One game after they fired 43 shots at Islanders goaltender Jaroslav Halak, the Rangers managed 31 in regulation against Khudobin and the tight-checking Hurricanes, who broke a scoreless tie at 16:53 of the second period when Terry's wrister from above the left circle deflected in off the stick of Lundqvist (29 saves). It was Terry's third goal of the season.
The goal came after the Rangers couldn't solve Khudobin on their fourth power play, during which the Blueshirts tried too many passes through the Carolina trap. The Madison Square Garden crowd booed the Rangers off the ice after 40 minutes.
Vigneault, trying to generate more offense, had shaken up the lines during the second period and in the third, moving Martin St. Louis back to right wing after he played center for the first four games. Rookie Anthony Duclair had just one shift in the third period. Carolina also had dominated in the faceoff circle.
The Rangers killed off the final 1:09 of Marc Staal's boarding penalty to open the third period and had some jump, and the crowd came alive again.
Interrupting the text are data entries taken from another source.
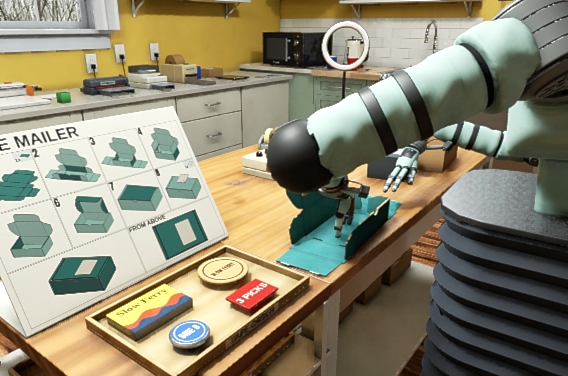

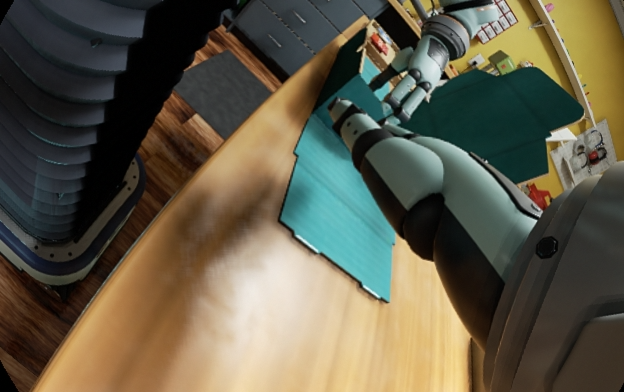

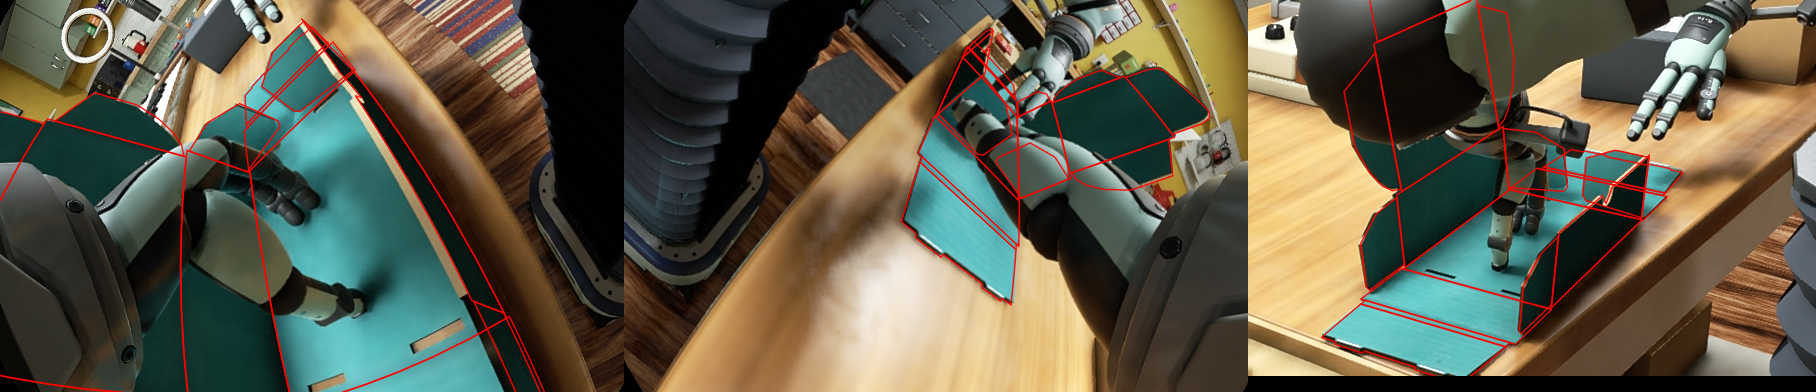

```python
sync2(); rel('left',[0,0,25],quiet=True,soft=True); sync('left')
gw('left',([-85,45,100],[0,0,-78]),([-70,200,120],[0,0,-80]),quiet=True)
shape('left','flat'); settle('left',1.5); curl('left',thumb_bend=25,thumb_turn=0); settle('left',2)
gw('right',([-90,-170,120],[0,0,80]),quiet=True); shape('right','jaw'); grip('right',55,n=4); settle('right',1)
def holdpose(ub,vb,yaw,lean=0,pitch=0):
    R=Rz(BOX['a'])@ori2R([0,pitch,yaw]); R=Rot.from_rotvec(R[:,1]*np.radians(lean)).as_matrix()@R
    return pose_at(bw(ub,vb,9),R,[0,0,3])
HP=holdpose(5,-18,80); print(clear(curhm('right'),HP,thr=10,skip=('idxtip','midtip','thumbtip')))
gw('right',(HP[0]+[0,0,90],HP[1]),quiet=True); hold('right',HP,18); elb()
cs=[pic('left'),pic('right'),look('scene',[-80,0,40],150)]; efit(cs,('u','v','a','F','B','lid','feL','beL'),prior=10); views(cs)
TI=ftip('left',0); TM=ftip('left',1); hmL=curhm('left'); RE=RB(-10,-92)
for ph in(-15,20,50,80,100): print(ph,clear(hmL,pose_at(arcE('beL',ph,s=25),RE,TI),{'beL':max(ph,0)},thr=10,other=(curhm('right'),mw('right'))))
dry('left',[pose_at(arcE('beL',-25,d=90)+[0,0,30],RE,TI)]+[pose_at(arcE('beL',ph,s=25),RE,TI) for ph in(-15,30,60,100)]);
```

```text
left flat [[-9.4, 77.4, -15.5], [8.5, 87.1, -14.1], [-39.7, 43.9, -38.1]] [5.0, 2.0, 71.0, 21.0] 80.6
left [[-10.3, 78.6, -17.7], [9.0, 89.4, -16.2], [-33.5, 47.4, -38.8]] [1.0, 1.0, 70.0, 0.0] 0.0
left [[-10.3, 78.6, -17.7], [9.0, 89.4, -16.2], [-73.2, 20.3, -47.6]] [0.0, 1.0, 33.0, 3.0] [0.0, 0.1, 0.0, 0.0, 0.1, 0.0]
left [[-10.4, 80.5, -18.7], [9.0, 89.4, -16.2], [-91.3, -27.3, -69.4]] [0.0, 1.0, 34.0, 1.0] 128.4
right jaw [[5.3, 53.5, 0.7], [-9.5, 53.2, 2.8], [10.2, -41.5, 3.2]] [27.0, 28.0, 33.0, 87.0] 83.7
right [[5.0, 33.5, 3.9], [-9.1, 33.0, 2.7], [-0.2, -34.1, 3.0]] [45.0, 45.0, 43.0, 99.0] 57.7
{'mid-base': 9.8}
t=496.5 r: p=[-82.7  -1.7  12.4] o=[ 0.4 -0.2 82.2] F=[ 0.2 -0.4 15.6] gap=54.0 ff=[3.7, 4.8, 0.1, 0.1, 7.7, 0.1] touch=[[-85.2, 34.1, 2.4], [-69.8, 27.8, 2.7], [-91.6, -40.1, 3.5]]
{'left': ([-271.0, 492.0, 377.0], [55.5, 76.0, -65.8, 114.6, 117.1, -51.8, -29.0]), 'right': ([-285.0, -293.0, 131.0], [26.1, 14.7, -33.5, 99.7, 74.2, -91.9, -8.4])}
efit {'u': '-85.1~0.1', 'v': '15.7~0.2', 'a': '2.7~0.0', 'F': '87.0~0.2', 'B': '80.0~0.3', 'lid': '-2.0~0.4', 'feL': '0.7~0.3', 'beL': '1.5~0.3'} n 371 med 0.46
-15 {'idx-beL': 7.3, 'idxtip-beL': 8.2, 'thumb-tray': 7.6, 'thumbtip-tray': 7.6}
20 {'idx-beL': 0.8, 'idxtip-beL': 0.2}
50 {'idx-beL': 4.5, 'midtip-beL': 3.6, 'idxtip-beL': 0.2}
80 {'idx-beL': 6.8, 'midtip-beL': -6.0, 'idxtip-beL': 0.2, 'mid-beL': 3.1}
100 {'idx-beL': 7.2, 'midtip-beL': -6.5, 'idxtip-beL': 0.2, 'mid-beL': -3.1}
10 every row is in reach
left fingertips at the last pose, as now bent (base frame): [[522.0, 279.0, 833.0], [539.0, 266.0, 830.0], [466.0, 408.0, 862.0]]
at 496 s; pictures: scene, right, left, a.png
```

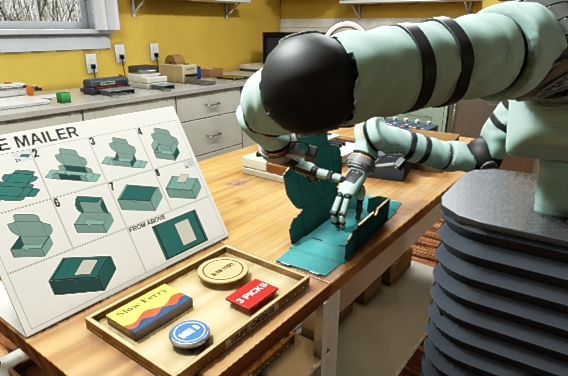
Then, in a scuffle behind Khudobin, Tim Gleason punched Staal in the face with his gloves still on, but each player received two minutes for roughing at 5:52.
Khudobin, who didn't have to make many difficult saves in the first half of the game, then stopped Nash, who had his best shift of the game, although his goal-scoring streak ended at five in four games. Lundqvist said of Nash: "The way he scores, the way he works, the determination, it's great to see."
Carolina entered banged up. The Hurricanes were missing two centers -- brothers Eric and Jordan Staal -- along with Jeff Skinner, who scored 33 goals last season, forward Patrick Dwyer and defenseman Andrej Sekera. But the Rangers still needed to rally in the third.
Said Ryan McDonagh: "Everybody's trying to get some confidence here. Sometimes you need these nail-biter games, to come from behind the way we did and find a way to get everybody to settle in and play."